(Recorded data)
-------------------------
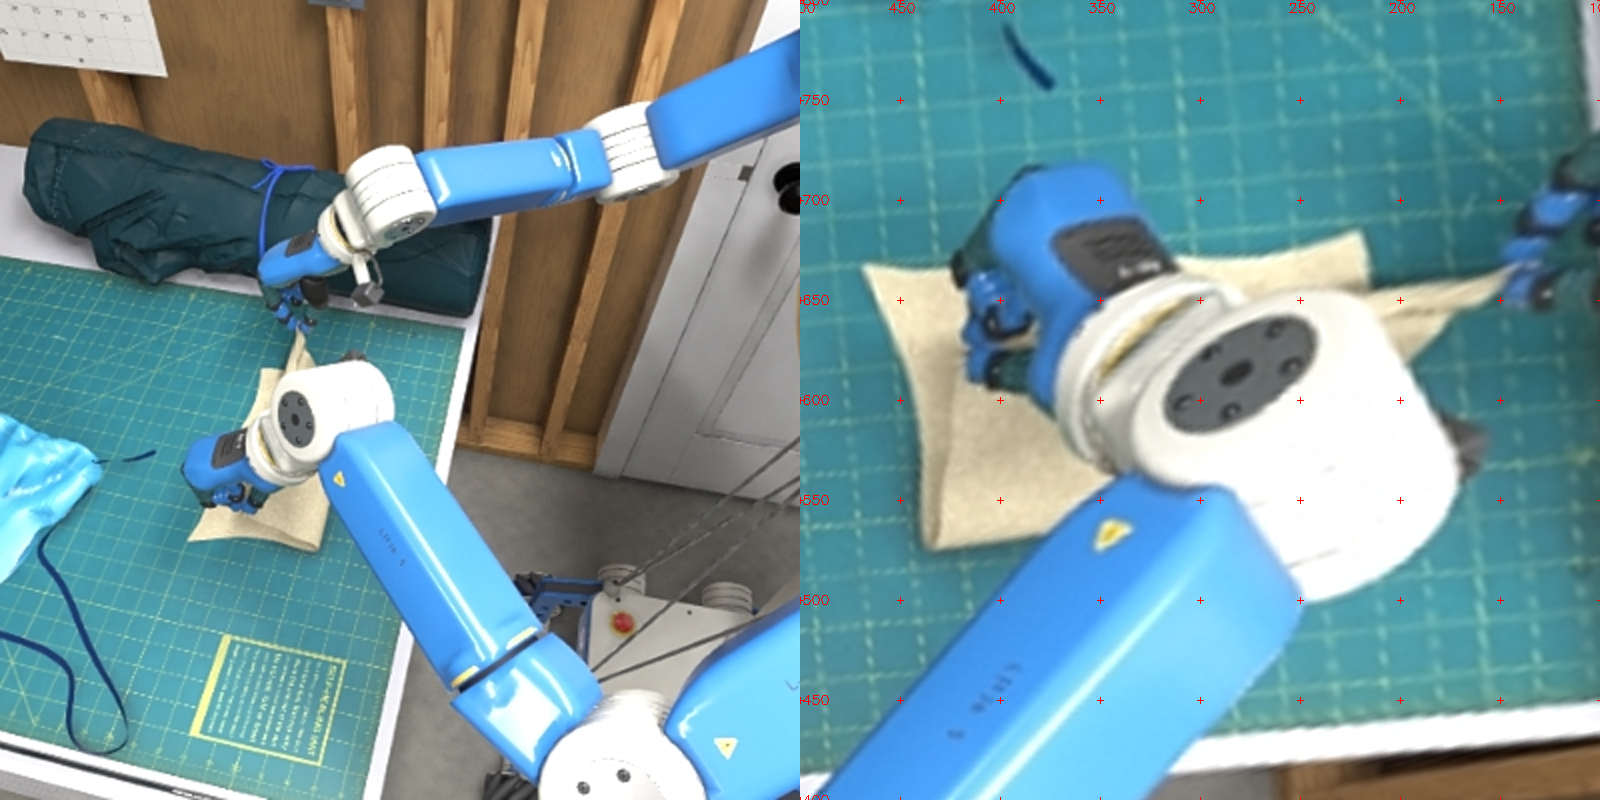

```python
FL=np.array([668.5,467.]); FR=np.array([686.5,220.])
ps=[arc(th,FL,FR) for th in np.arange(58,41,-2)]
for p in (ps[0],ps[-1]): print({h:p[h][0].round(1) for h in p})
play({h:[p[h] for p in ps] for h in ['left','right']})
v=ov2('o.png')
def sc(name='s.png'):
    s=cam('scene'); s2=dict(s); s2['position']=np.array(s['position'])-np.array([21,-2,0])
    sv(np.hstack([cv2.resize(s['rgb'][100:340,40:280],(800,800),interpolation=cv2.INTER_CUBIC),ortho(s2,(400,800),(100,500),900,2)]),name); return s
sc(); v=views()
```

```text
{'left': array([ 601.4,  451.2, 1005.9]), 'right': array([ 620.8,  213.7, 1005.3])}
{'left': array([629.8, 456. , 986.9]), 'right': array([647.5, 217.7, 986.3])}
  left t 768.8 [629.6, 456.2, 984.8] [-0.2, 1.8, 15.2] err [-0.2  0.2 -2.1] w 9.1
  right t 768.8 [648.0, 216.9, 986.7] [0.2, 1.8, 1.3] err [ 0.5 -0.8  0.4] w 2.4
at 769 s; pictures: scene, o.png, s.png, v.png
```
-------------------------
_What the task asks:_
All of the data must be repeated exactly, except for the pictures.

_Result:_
```python
FL=np.array([668.5,467.]); FR=np.array([686.5,220.])
ps=[arc(th,FL,FR) for th in np.arange(58,41,-2)]
for p in (ps[0],ps[-1]): print({h:p[h][0].round(1) for h in p})
play({h:[p[h] for p in ps] for h in ['left','right']})
v=ov2('o.png')
def sc(name='s.png'):
    s=cam('scene'); s2=dict(s); s2['position']=np.array(s['position'])-np.array([21,-2,0])
    sv(np.hstack([cv2.resize(s['rgb'][100:340,40:280],(800,800),interpolation=cv2.INTER_CUBIC),ortho(s2,(400,800),(100,500),900,2)]),name); return s
sc(); v=views()
```

```text
{'left': array([ 601.4,  451.2, 1005.9]), 'right': array([ 620.8,  213.7, 1005.3])}
{'left': array([629.8, 456. , 986.9]), 'right': array([647.5, 217.7, 986.3])}
  left t 768.8 [629.6, 456.2, 984.8] [-0.2, 1.8, 15.2] err [-0.2  0.2 -2.1] w 9.1
  right t 768.8 [648.0, 216.9, 986.7] [0.2, 1.8, 1.3] err [ 0.5 -0.8  0.4] w 2.4
at 769 s; pictures: scene, o.png, s.png, v.png
```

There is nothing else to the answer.